ABSTRACT

The name of the Antwerp printer Jan van Doesborch is not much mentioned in histories of the English novel, but this chapter will suggest that it should be. 1 If William Caxton and Wynkyn de Worde had a more obvious influence on a wider range of literary genres, van Doesborch and his translators—who included the Englishman Laurence Andrewe—may be said to have shaped the entire course of English prose fiction in the sixteenth century.

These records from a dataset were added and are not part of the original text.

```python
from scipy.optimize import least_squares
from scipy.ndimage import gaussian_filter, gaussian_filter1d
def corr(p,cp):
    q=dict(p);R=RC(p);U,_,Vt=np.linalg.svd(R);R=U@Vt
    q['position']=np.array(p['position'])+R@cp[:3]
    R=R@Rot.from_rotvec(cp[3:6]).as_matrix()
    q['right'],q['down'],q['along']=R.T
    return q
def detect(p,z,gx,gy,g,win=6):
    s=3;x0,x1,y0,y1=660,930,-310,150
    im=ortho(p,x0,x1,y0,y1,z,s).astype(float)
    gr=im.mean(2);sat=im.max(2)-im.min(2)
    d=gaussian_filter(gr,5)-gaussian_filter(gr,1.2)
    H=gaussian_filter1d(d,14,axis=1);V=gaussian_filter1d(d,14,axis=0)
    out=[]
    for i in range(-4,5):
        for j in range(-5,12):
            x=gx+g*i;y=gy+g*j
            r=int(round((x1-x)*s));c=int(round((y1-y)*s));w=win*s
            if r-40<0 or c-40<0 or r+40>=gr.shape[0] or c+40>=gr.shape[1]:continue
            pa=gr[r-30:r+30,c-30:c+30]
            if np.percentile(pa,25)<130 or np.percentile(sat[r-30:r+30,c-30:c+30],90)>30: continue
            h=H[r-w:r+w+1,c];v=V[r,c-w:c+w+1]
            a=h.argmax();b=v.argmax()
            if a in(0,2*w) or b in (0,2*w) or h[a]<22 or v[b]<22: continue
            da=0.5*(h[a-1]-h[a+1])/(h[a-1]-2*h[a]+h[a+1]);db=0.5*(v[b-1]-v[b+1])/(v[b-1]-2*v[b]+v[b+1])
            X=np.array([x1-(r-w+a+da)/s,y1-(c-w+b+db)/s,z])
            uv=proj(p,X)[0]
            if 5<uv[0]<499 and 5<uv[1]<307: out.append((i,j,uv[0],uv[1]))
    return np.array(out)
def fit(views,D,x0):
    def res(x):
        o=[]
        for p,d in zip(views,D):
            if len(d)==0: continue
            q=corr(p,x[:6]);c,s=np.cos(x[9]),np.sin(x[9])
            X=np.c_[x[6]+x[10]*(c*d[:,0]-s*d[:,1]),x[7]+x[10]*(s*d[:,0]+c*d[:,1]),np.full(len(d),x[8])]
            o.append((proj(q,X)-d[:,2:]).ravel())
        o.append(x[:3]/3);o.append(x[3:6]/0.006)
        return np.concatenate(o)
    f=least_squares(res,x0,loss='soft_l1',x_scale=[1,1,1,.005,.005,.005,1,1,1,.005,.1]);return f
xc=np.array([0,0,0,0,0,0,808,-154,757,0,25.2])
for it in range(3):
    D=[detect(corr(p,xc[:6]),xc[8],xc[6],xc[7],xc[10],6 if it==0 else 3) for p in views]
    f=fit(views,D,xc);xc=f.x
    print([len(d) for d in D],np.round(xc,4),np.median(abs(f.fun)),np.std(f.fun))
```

This claim is of course controversial, but it can be sustained if one considers van Doesborch’s career both by itself and as representative of the careers of several Antwerp printers in the earliest days of printed books: from Gerard Leeu, who printed the much-imitated English-language jestbook The Dialogue of Salomon and Marcolphus (1492) as well as major editions of the animal fable Reynard the Fox (1479) and Pope Pius II’s De duobus amantibus (1488), to Martín Nuncio, who issued the first picaresque novel, Lazarillo de Tormes, in 1554 and 1555 (English translation c. 1568). 2 As a prominent member of this illustrious Flemish dynasty, van Doesborch’s singular achievement is to have printed in English highly influential examples of every major form of prose fiction (with the notable exception of chivalric romance) that became staples of the printing trade for the rest of the Tudor period and beyond. 3 And in addition to the individual texts he printed, it seems to me that the relationship between his texts may have stimulated the imaginations of English writers of prose fiction for many decades after his death. We are fortunate in possessing a little evidence as to how this may have happened, and this evidence shall be considered, along with the historical significance of specific works of prose fiction, in the course of this chapter.